DeviceNet is a low-level industrial application layer protocol for industrial automation applications. DeviceNet connects simple industrial devices (sensors and actuators) with higher-level devices such as Programmable Controllers. Built on the standard CAN (Controller Area Network) physical communications standard DeviceNet uses CAN hardware to define an application layer protocol that structures the task of configuring, accessing and controlling industrial automation devices. DeviceNet is very popular in the United States especially with users of Rockwell Automation Programmable Controllers.
NetBurner DeviceNet Product Summary:
All NetBurner products that have a CAN port and support the standard NetBurner development software support DeviceNet. Embedded Gateway and Master and Slave Source File solutions are available from Real Time Automation.
DeviceNet is a CAN open standard created by Allen Bradley in the mid 1990s. To encourage its development and widespread use, management of the specification was transferred to the Open DeviceNet Vendor Association (ODVA). The ODVA is a non-profit organization that develops and markets DeviceNet and promotes its worldwide adoption.
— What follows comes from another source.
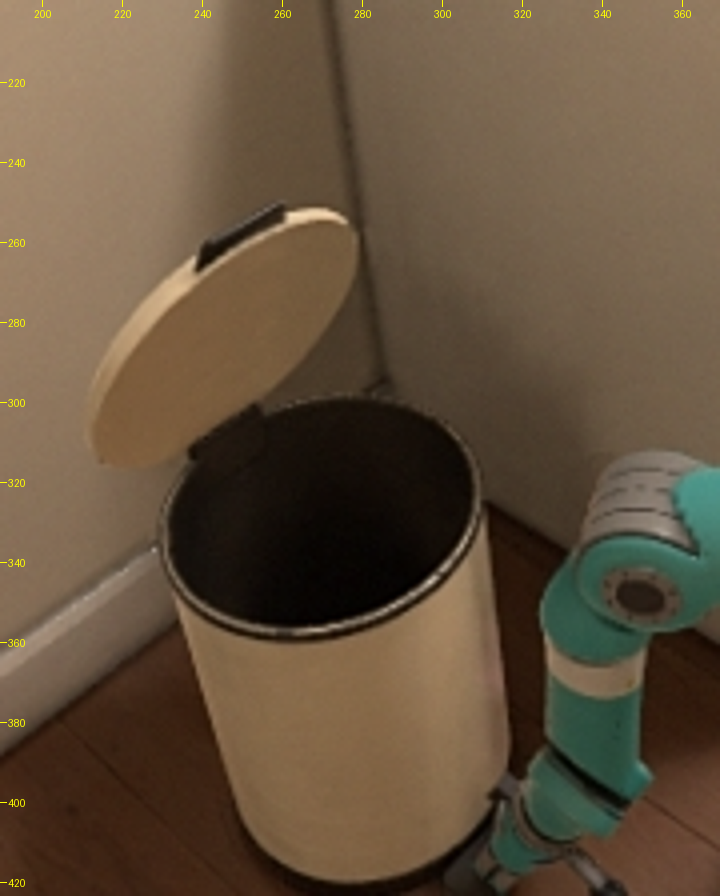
DeviceNet uses abstract object models to describe communication services, data and behavior. A DeviceNet Node is built from a collection of Objects. These objects organize the system behavior and group data using virtual objects much like C++ uses objects and instances to organize data. A node can even have multiple identities. Objects implement services such as Get Attribute and Set Attribute. Required objects are present in all nodes. The Identity and DeviceNet Objects are required objects. The Identity Object contains data such as the Vendor ID, Device Type and Serial Number. The DeviceNet Object contains data describing the DeviceNet CAN connection such as the node address and network baud rate.
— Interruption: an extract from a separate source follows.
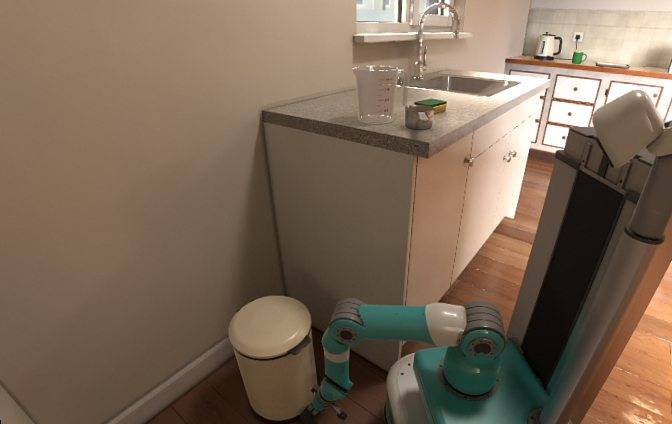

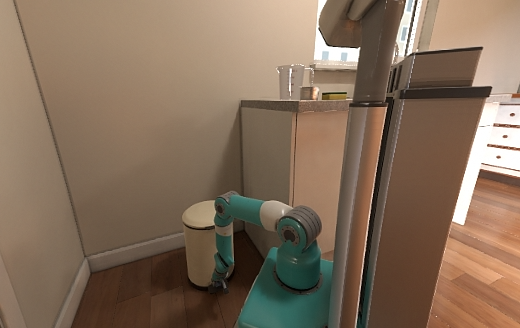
DeviceNet is based on the Part A specification and uses the eleven bit identifier in four different ways. These “Message Groups” define the structure of communications between any two communicating end points. Each group maps one or more of the highest bits as priority bits. For example, the value of bits nine and ten of the eleven bit ID Field define the Group number giving Group 1 the highest network priority. The remaining bits of the identifier are mapped between a DeviceNet Message ID field and a Media Access Control Identifier (MAC Id). Message Groups support different number of Message ID’s and MAC ID’s.
DeviceNet uses two types of messaging schemes, Explicit Messaging and I\O Messaging. Explicit Messages configure end points and provide general communications between any two nodes. Explicit Messages use part of the CAN Data Field for message management. I\O Message is used to transfer data. The entire CAN Data Field can contain message data.
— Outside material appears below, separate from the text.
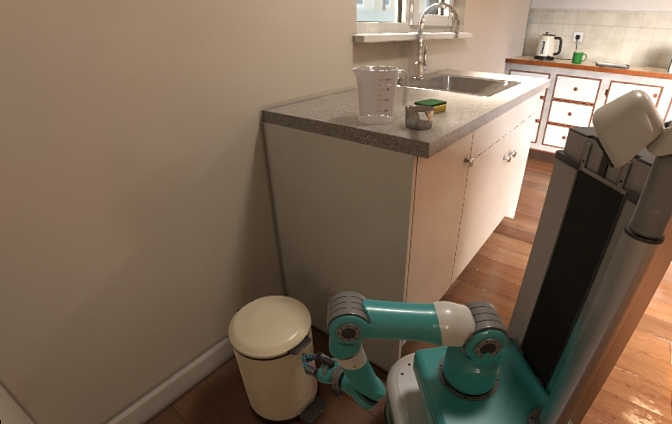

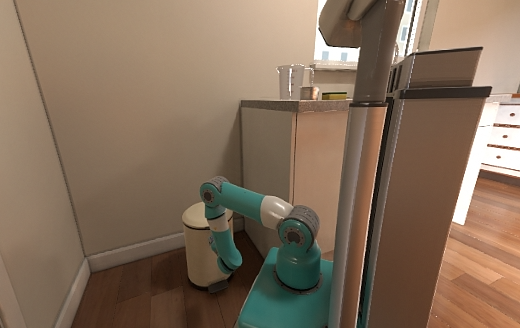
One of the most extraordinary features of CAN (and DeviceNet) is bitwise arbitration. Bitwise Arbitration is the process that CAN uses to prioritize messages without losing any network bandwidth. On a CAN network “zero” bits dominate “one” bits. As a device transmits a message it listens to the bits on the network. If a device transmits a one and hears a zero, it knows that a higher priority message is being transmitted and it discontinues transmitting. The node with the higher priority message hears the bits it is transmitting and never knows it conflicted with a lower priority message. The message sequence on the network is preserved.
Data to be transferred using DeviceNet is defined in Electronic Data Sheets (EDS). EDS’s are very useful because host computers being used as masters can read EDS’s and use this information to configure DeviceNet nodes.